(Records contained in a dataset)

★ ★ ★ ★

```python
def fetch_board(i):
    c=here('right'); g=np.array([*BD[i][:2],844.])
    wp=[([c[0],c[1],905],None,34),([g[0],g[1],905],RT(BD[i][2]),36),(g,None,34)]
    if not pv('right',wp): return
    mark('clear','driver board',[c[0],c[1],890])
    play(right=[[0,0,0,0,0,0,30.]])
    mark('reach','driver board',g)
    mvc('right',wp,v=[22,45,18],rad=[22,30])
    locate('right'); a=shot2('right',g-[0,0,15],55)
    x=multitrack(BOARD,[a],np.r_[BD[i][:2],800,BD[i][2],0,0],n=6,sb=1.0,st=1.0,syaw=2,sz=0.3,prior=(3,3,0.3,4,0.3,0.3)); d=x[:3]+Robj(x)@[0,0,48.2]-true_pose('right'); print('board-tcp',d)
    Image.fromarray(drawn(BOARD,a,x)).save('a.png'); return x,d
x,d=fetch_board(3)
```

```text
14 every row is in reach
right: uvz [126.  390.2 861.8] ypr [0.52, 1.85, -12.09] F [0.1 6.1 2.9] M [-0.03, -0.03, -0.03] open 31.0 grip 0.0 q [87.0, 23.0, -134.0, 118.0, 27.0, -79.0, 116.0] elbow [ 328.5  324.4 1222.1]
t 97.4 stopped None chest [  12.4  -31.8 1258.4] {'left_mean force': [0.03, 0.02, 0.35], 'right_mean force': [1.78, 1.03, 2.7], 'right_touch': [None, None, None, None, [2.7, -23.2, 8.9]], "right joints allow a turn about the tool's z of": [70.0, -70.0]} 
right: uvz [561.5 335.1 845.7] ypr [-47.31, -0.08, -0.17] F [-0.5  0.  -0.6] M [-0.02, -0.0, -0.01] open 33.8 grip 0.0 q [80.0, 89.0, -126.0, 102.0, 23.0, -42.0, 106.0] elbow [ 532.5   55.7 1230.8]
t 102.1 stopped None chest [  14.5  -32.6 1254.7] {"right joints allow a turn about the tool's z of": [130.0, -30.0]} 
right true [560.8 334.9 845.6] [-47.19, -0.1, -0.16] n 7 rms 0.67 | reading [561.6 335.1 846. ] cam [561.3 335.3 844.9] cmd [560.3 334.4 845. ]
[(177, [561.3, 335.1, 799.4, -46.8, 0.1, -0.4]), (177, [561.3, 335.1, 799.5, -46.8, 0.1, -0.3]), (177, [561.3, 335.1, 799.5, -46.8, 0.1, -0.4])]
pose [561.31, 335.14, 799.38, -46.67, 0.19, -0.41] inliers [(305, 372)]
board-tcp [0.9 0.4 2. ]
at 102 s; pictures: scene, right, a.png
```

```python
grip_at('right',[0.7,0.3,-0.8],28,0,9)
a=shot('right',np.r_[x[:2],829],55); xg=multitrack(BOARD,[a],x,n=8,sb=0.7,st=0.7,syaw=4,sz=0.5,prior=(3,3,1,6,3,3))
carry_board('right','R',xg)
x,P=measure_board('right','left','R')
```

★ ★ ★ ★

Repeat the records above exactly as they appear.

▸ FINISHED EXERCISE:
```python
def fetch_board(i):
    c=here('right'); g=np.array([*BD[i][:2],844.])
    wp=[([c[0],c[1],905],None,34),([g[0],g[1],905],RT(BD[i][2]),36),(g,None,34)]
    if not pv('right',wp): return
    mark('clear','driver board',[c[0],c[1],890])
    play(right=[[0,0,0,0,0,0,30.]])
    mark('reach','driver board',g)
    mvc('right',wp,v=[22,45,18],rad=[22,30])
    locate('right'); a=shot2('right',g-[0,0,15],55)
    x=multitrack(BOARD,[a],np.r_[BD[i][:2],800,BD[i][2],0,0],n=6,sb=1.0,st=1.0,syaw=2,sz=0.3,prior=(3,3,0.3,4,0.3,0.3)); d=x[:3]+Robj(x)@[0,0,48.2]-true_pose('right'); print('board-tcp',d)
    Image.fromarray(drawn(BOARD,a,x)).save('a.png'); return x,d
x,d=fetch_board(3)
```

```text
14 every row is in reach
right: uvz [126.  390.2 861.8] ypr [0.52, 1.85, -12.09] F [0.1 6.1 2.9] M [-0.03, -0.03, -0.03] open 31.0 grip 0.0 q [87.0, 23.0, -134.0, 118.0, 27.0, -79.0, 116.0] elbow [ 328.5  324.4 1222.1]
t 97.4 stopped None chest [  12.4  -31.8 1258.4] {'left_mean force': [0.03, 0.02, 0.35], 'right_mean force': [1.78, 1.03, 2.7], 'right_touch': [None, None, None, None, [2.7, -23.2, 8.9]], "right joints allow a turn about the tool's z of": [70.0, -70.0]} 
right: uvz [561.5 335.1 845.7] ypr [-47.31, -0.08, -0.17] F [-0.5  0.  -0.6] M [-0.02, -0.0, -0.01] open 33.8 grip 0.0 q [80.0, 89.0, -126.0, 102.0, 23.0, -42.0, 106.0] elbow [ 532.5   55.7 1230.8]
t 102.1 stopped None chest [  14.5  -32.6 1254.7] {"right joints allow a turn about the tool's z of": [130.0, -30.0]} 
right true [560.8 334.9 845.6] [-47.19, -0.1, -0.16] n 7 rms 0.67 | reading [561.6 335.1 846. ] cam [561.3 335.3 844.9] cmd [560.3 334.4 845. ]
[(177, [561.3, 335.1, 799.4, -46.8, 0.1, -0.4]), (177, [561.3, 335.1, 799.5, -46.8, 0.1, -0.3]), (177, [561.3, 335.1, 799.5, -46.8, 0.1, -0.4])]
pose [561.31, 335.14, 799.38, -46.67, 0.19, -0.41] inliers [(305, 372)]
board-tcp [0.9 0.4 2. ]
at 102 s; pictures: scene, right, a.png
```

```python
grip_at('right',[0.7,0.3,-0.8],28,0,9)
a=shot('right',np.r_[x[:2],829],55); xg=multitrack(BOARD,[a],x,n=8,sb=0.7,st=0.7,syaw=4,sz=0.5,prior=(3,3,1,6,3,3))
carry_board('right','R',xg)
x,P=measure_board('right','left','R')
```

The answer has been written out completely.